Décimo sexto conto: O homem que decidiu olhar à sua estante de livros:

 

     Em meio às brumas, à obscuridade um espírito perturbado recalcitra à respeito de suas questões mais profundas, andando vertiginosamente de um lado à outro, braços atrás do corpo com as mão unidas em atitude preocupada, o cenho franzido provocando comissuras horizontais em sua testa. Era alto da noite, não obstante, para a mente deste senhor não havia transcurso linear do tempo, estava efetivamente perdido em devaneios ora de característica letárgica deixando-o leve e sutil como em uma valsa, ora enfáticos e veementes, no entanto sempre incautos. Julgava este senhor cujo nome é Ânrer, que até as lembranças pareciam lhe assolar de tal modo, que de tão precisas que eram, havia extraordinária vivacidade nelas, acreditando piamente por isto que ao permearem sua mente criavam-se a si mesmas, andavam por onde bem quisessem, estavam alí em sua mente, ainda que não fossem dele tamanha era a desenvoltura e liberdade de suas próprias lembranças. Seu rosto assumia diferentes feições, ora de serenidade e leveza, ora pesaroso e triste baixava a cabeça ao solo e caminhava mais uma pouco.

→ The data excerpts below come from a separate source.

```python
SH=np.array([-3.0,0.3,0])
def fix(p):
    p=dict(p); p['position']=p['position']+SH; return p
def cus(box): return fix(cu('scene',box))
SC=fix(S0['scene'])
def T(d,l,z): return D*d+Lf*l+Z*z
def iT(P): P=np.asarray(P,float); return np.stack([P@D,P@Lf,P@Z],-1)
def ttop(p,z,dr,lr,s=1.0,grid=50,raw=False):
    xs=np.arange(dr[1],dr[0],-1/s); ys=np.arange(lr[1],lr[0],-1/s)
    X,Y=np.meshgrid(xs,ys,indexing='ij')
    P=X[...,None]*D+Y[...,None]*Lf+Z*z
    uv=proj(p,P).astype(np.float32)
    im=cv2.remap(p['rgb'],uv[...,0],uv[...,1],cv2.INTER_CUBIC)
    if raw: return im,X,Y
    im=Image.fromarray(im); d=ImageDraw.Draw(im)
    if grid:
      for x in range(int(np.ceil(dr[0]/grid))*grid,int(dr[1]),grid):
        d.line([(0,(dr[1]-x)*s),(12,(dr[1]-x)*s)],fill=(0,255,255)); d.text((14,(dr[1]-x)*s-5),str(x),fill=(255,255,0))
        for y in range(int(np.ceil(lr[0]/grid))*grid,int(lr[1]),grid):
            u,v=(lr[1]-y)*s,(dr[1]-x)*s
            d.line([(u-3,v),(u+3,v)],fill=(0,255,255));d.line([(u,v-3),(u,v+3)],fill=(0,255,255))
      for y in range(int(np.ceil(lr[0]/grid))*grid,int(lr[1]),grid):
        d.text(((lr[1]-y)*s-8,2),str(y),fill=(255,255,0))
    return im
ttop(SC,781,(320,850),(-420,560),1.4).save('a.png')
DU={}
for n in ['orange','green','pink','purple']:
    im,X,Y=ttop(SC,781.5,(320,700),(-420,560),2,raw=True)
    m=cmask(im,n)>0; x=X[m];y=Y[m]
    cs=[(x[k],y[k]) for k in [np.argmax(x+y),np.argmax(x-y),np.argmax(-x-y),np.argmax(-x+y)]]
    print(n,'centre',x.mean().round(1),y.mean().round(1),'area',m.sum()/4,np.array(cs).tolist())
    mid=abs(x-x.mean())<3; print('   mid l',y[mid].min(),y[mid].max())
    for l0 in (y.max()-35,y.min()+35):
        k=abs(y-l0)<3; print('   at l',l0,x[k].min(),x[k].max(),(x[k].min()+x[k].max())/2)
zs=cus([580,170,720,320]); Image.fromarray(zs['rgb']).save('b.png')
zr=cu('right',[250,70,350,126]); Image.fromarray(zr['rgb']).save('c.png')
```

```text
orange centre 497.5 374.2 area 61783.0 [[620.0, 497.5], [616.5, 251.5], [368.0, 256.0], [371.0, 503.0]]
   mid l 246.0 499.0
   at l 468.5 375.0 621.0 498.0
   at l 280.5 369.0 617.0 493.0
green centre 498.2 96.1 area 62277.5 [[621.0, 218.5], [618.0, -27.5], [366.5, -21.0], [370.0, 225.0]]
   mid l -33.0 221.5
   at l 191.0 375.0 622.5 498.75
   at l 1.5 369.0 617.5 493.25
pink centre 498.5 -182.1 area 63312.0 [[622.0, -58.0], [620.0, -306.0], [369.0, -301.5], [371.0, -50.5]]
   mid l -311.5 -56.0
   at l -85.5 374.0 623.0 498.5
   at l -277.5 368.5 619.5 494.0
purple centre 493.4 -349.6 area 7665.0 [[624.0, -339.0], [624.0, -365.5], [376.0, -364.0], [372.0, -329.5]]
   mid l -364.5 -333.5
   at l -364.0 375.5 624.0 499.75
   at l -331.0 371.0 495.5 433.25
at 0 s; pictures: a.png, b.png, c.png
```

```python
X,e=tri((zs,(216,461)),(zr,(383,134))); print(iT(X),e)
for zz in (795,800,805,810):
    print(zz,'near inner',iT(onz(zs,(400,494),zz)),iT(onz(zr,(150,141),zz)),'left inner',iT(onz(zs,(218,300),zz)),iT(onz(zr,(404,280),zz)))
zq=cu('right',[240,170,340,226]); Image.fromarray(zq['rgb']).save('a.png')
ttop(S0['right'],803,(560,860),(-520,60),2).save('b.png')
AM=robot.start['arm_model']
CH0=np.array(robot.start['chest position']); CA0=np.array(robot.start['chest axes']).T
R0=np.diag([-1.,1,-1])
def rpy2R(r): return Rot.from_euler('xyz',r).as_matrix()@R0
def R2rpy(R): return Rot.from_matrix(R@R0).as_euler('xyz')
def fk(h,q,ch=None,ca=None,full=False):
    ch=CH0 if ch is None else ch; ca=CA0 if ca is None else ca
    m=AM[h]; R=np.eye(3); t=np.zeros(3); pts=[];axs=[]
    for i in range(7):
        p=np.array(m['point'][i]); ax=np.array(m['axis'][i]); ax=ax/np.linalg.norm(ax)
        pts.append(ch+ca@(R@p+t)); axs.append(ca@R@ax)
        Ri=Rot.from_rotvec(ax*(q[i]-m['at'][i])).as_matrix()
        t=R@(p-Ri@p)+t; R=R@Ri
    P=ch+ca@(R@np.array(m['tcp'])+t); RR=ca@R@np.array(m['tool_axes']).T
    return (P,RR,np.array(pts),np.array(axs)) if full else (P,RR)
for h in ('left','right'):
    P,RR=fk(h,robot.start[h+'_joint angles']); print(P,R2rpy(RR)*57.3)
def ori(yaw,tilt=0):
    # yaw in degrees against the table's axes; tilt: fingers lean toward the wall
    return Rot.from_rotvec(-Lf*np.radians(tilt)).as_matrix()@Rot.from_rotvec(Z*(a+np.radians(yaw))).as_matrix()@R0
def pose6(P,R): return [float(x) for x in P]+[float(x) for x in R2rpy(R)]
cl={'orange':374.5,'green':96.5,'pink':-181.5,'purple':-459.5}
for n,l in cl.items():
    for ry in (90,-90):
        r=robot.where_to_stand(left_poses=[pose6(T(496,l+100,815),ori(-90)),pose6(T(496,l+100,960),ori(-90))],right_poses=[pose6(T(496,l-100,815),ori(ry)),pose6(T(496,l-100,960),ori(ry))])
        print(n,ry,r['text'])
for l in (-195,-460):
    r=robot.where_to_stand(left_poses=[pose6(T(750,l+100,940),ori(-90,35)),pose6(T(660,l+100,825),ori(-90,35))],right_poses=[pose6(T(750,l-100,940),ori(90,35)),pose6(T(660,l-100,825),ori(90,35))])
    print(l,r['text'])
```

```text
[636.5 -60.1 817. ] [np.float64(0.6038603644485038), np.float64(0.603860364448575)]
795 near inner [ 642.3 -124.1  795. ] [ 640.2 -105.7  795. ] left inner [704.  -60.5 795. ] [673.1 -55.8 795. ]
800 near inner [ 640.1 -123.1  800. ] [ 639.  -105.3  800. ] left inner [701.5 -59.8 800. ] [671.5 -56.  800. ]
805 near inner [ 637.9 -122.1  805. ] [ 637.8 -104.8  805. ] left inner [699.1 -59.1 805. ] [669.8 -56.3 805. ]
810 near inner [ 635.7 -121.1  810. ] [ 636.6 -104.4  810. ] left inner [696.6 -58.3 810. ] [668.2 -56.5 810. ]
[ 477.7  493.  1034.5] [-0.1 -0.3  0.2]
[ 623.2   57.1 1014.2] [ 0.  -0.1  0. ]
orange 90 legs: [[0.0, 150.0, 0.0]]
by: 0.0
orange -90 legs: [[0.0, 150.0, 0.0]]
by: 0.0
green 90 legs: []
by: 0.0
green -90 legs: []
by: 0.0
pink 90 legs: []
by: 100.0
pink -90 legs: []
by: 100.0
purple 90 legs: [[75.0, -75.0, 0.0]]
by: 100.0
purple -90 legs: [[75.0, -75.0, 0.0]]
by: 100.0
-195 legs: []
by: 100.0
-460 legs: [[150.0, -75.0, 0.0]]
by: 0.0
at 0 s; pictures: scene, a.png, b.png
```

      A sala era bem decorada, no entanto tudo obumbrado pela noite impenetrável pelas pupilas, um sofá de couro escuro de disposava numa das paredes diante de magnífico quadro com paisagem campestre verdadeiramente monótona em cores, na mesa volumes de clássicos dispostos em três montes, um jornal semi-aberto ao centro da mesa e muitas folhas de papel em branco ao lado da mesa de mogno.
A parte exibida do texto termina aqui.